Metaphorically, I am at that campsite on the side of the mountain, the summit in my sights, knowing I could reach it in one day's hike but also knowing if I force it, it will kill me. So here I sit, resting. Waiting. Chomping at the bit. Trying to enjoy the present. Itching to know what else I can do in the interim. Is moving the best choice for the kids and I? Today, my answer is a shoulder shrug and more tears. I know that in five years, I have traveled long and hard and it is time for the tide to turn in my favor.
My Easter Meditation/Prayer
"What if the highest expression of the personal Divine is you, precisely as you are in this very moment, in all your full authentic and wounded glory?" ~Tosha Silver
i will not fix anyone but me and what is needed for the kids. I need to see a miraculous turn of tide on my behalf. Today selfishness is OK.
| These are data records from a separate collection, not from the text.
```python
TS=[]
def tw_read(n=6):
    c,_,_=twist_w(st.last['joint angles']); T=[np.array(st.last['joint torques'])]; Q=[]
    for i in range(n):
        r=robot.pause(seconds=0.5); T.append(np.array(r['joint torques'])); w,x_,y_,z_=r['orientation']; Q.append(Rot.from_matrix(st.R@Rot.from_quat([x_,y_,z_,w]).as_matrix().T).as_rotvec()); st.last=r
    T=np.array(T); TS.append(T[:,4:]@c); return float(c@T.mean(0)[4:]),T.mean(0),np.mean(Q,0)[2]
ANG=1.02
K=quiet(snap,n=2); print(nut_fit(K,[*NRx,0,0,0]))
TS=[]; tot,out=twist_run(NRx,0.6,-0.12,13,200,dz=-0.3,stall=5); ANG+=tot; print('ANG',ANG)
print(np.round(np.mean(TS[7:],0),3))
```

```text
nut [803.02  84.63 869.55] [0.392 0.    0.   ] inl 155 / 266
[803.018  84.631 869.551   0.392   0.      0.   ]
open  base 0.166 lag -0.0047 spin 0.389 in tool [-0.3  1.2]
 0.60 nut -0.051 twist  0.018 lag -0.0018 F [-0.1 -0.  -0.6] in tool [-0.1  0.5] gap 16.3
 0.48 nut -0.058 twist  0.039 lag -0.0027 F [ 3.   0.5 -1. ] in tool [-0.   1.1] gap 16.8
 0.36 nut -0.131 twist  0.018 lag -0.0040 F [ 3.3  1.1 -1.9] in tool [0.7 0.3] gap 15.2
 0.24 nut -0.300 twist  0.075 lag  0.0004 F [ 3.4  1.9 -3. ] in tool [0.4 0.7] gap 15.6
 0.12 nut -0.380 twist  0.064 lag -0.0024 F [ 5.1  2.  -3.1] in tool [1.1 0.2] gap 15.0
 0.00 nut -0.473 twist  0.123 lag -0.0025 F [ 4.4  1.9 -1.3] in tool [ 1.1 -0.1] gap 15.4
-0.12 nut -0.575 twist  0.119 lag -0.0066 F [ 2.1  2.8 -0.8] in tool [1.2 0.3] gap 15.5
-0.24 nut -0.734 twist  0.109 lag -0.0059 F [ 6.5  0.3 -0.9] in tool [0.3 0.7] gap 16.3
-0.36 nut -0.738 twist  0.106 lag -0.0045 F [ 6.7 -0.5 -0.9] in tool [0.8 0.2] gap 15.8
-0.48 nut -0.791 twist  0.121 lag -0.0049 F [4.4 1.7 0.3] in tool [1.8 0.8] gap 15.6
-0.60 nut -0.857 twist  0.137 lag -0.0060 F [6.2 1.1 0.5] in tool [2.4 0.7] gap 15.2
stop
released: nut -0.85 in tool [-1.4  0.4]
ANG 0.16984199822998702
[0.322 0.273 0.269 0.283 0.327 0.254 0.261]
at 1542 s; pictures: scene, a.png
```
I can not sell a house - without God
I can not move to a new life - without God
I can not find a job - without God
I can not get hope - without God
I can not trust - without God
I can not find healing - without God
I can not find peace - without God
I can not get resources for my kids - without God
I can not love unconditionally - without God
I can not wake daily - without God
I can not endure aloneness - without God
I can not persevere - without God
I can not find light bringers - without God
I can not restore my life - without God
I can not find a life partner - without God
I can not create goals - without God
I can not manifest dreams - without God
Almighty, I am empty of me. I have nothing left. In my weakness be strong. Do what is best - supply my needs, meet the wants that are good and pure, set my feet on the path you have for me, direct me to the best for the children. Help me be my best only for those I am intended to provide for. Cross my path with the people I am divined to meet. Restore in all ways, all that has been taken by the greed, anger, pain and anguish of mankind. Help me discern when I am making myself vulnerable again. I've made my plans, now direct my steps toward healing, hope, light and love. I accept that I do not know my best. I will myself to trust that you do. Be swift and may your decisions be clear for all so there is no one to give praise or thanks to but you. Then, should this story be light and hope for others, give me the ability to share it.